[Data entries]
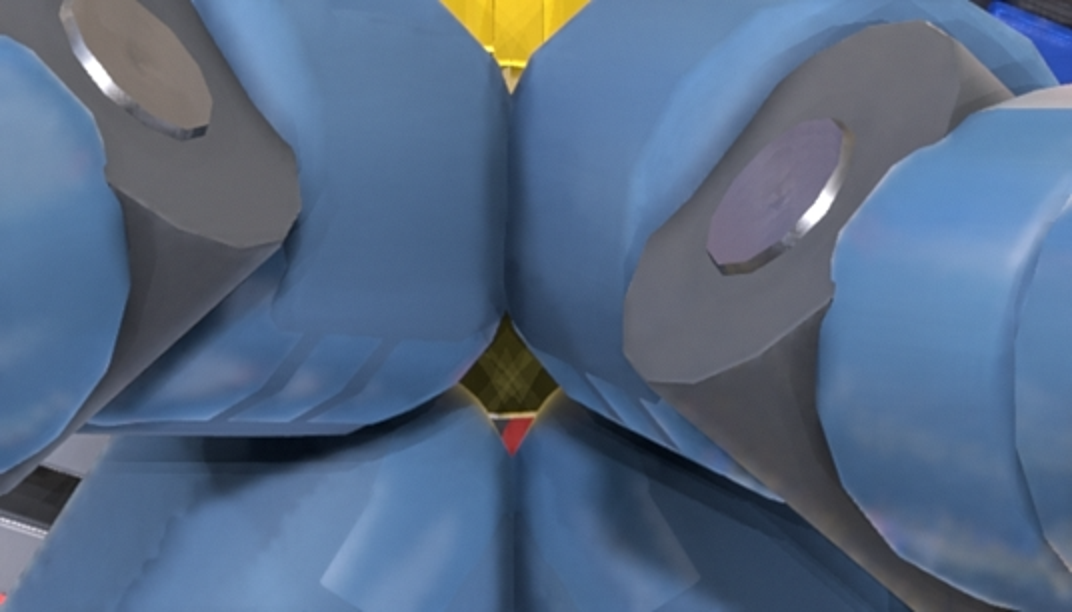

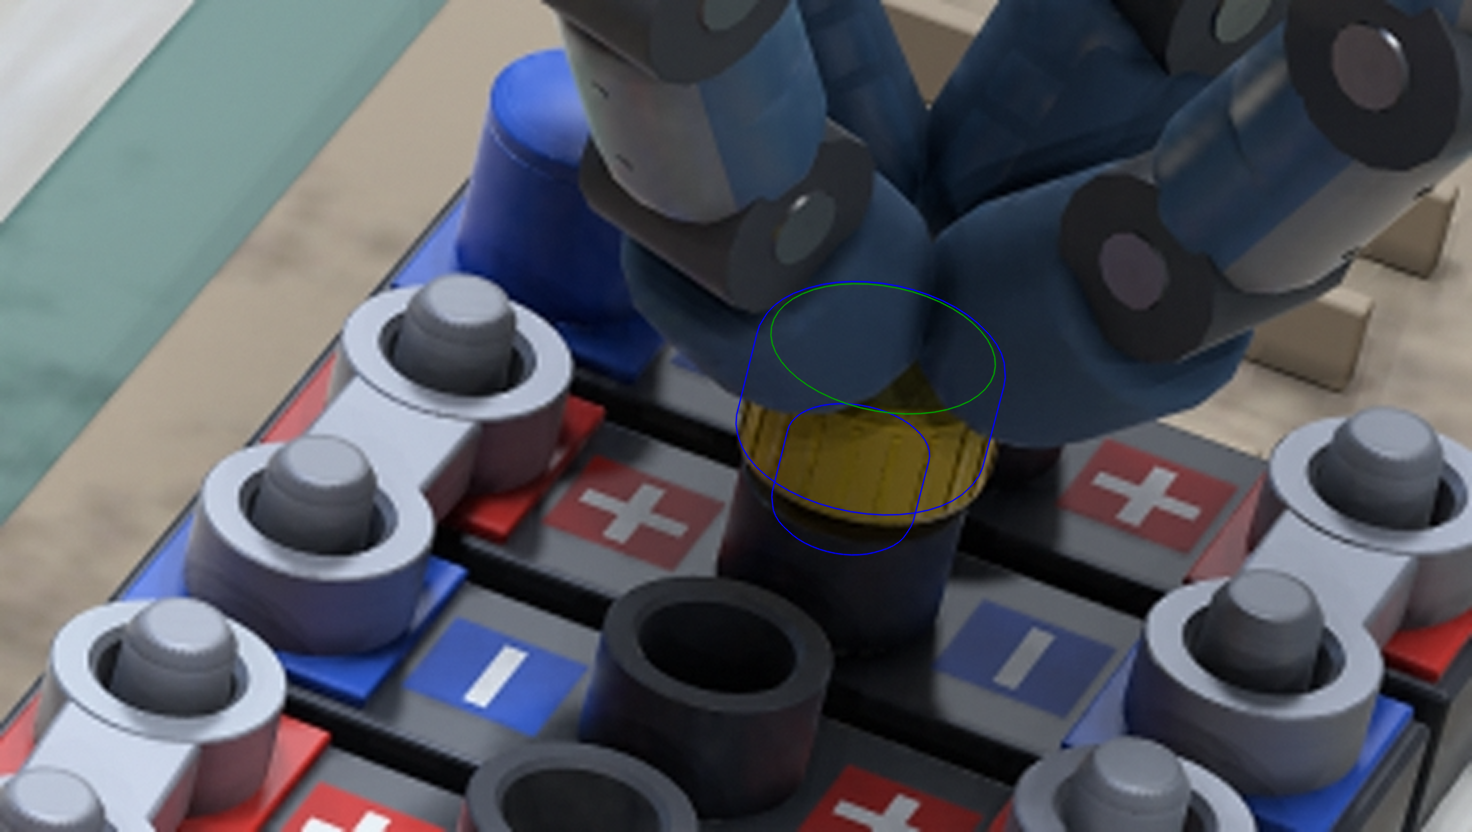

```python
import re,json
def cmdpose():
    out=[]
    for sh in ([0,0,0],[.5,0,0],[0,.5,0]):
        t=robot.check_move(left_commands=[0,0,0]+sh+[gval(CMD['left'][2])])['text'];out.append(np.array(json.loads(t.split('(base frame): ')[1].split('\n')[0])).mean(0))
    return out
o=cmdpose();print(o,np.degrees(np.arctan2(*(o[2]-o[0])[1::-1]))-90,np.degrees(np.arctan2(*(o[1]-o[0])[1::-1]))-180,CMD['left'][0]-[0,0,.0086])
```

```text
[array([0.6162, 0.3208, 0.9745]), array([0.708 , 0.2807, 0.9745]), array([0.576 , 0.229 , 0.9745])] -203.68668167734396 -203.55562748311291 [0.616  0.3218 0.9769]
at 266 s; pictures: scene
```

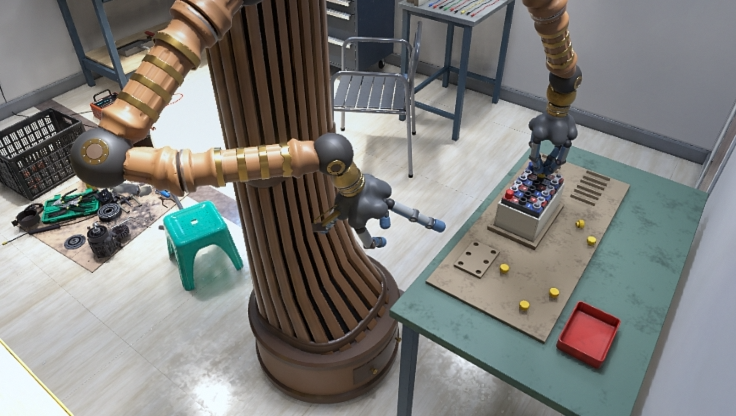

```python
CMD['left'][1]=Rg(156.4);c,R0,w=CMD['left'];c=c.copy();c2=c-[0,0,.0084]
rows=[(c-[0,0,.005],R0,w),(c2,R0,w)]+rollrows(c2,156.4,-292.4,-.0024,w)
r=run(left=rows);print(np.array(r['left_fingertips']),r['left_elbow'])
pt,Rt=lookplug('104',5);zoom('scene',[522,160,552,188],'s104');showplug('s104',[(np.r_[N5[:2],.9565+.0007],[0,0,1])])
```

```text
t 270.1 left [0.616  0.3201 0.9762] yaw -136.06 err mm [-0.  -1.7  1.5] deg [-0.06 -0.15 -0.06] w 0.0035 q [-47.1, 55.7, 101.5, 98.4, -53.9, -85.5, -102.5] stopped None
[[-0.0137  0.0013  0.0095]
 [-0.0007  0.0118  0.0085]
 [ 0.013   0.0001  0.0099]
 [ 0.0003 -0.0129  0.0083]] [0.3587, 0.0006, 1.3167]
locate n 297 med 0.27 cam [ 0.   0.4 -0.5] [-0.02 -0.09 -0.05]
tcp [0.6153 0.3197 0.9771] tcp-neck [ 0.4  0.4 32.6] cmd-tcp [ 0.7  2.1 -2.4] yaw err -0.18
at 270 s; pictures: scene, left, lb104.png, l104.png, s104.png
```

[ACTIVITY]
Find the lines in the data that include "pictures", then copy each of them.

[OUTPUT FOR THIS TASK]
at 266 s; pictures: scene
at 270 s; pictures: scene, left, lb104.png, l104.png, s104.png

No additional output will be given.